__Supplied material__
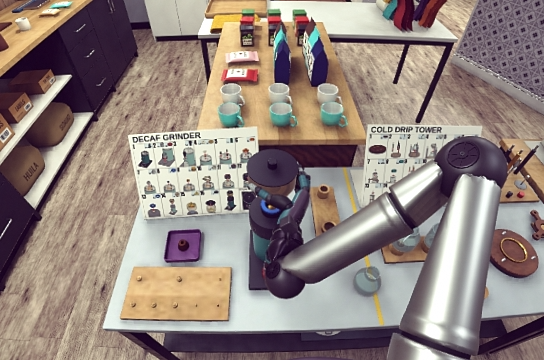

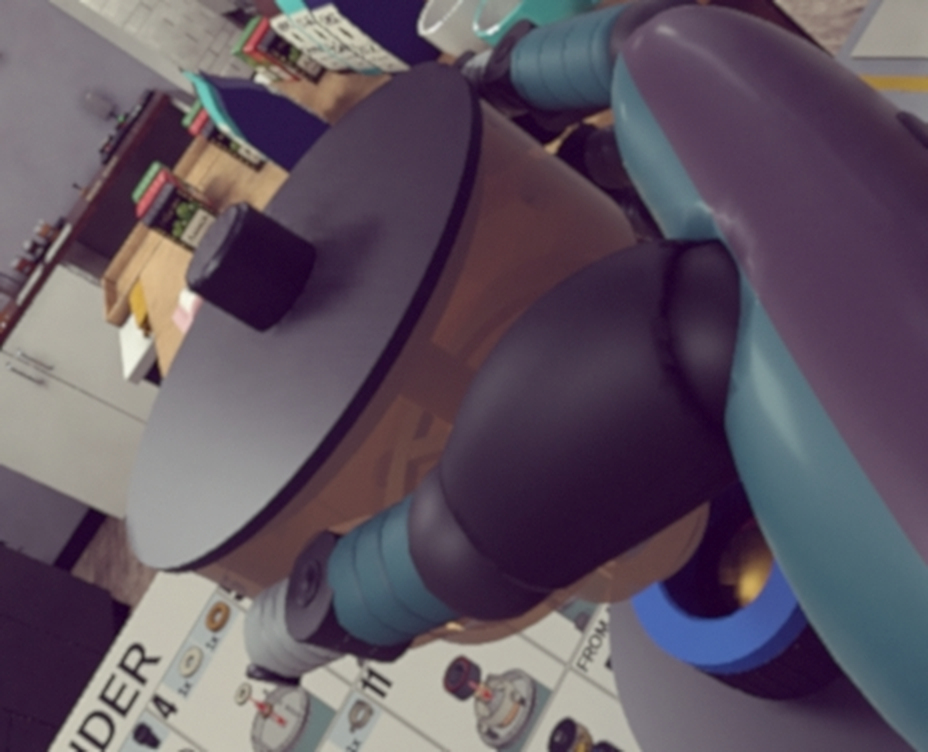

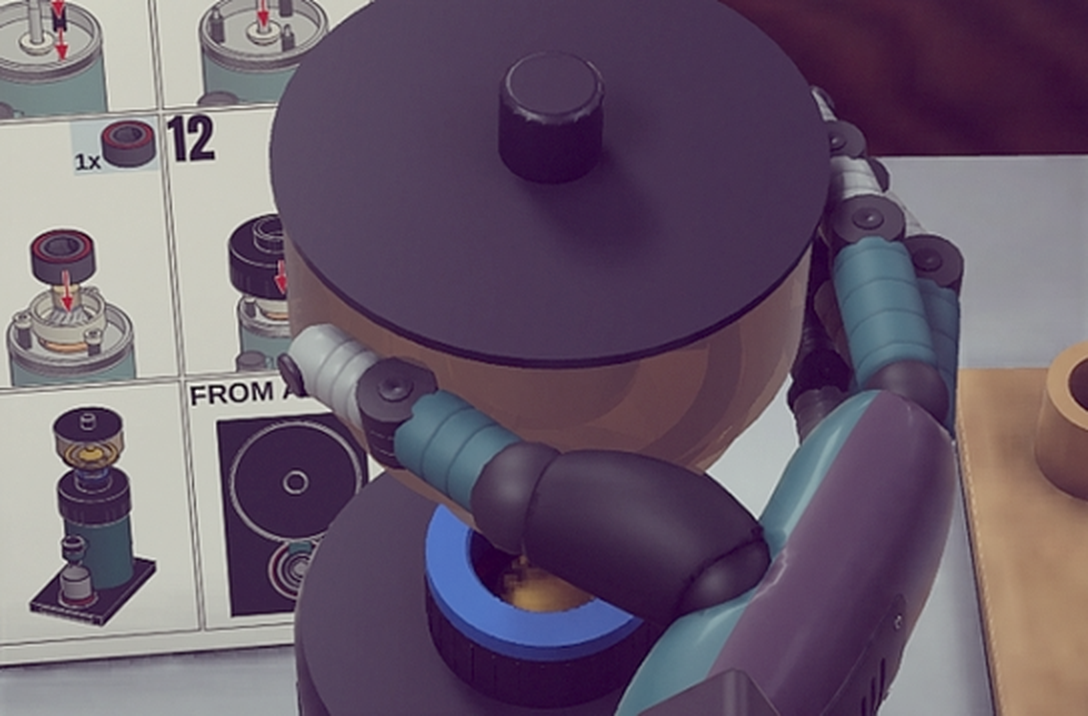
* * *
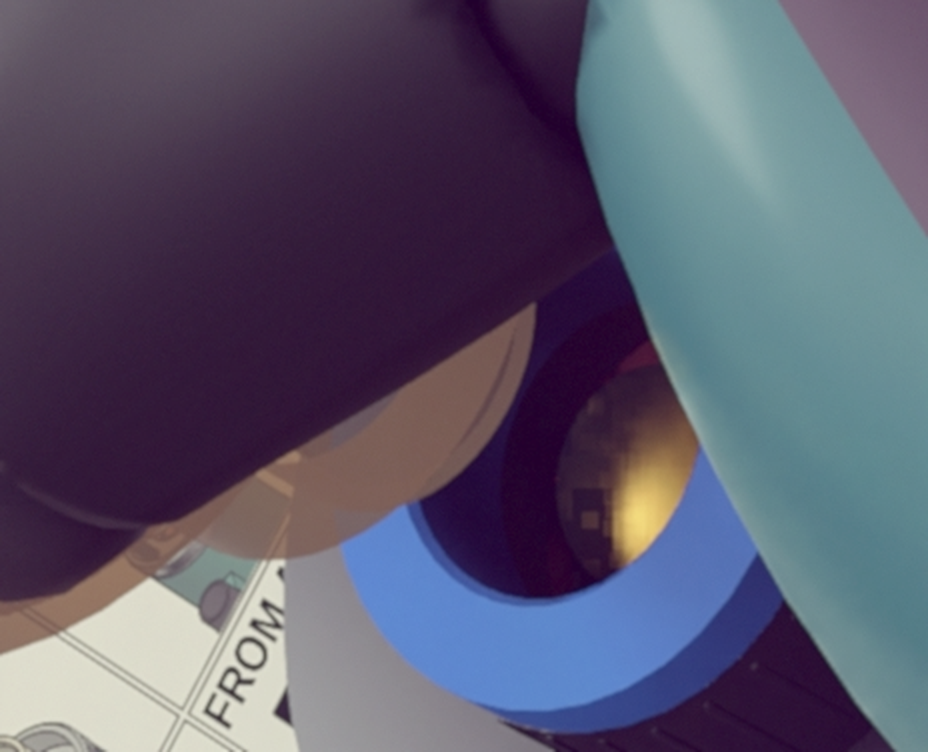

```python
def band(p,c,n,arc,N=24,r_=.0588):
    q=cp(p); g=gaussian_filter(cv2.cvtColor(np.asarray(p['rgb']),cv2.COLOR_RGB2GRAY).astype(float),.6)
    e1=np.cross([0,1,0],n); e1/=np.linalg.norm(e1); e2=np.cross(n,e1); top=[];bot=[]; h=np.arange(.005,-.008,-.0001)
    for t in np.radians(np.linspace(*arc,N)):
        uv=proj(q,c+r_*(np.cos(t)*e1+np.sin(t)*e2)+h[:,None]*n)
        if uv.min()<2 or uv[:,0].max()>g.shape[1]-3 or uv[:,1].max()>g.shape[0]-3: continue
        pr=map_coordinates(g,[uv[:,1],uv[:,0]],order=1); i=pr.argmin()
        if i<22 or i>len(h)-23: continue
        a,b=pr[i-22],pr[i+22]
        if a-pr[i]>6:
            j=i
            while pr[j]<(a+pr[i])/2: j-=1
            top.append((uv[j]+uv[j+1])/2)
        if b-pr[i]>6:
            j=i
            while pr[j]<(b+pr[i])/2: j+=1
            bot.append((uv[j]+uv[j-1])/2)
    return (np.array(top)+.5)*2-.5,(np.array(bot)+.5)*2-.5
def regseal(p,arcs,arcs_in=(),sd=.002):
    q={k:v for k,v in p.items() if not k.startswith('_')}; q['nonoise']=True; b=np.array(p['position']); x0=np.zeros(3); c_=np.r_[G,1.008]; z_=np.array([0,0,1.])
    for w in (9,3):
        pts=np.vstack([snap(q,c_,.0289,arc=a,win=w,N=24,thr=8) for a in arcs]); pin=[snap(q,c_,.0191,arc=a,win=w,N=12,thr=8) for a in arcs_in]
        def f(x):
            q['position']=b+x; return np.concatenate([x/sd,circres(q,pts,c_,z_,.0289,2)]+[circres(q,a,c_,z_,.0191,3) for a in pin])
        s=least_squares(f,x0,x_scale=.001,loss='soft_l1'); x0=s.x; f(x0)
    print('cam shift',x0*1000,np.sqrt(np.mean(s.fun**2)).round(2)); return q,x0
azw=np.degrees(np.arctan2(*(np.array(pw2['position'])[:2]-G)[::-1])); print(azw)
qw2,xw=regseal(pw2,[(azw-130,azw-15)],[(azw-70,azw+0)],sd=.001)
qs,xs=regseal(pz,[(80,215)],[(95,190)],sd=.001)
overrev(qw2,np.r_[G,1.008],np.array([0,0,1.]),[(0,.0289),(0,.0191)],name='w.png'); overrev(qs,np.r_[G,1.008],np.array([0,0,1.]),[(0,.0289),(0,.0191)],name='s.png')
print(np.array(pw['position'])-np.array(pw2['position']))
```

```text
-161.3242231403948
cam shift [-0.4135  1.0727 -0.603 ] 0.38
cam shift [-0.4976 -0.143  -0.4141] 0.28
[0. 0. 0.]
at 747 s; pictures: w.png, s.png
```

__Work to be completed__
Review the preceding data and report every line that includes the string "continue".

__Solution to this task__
        if uv.min()<2 or uv[:,0].max()>g.shape[1]-3 or uv[:,1].max()>g.shape[0]-3: continue
        if i<22 or i>len(h)-23: continue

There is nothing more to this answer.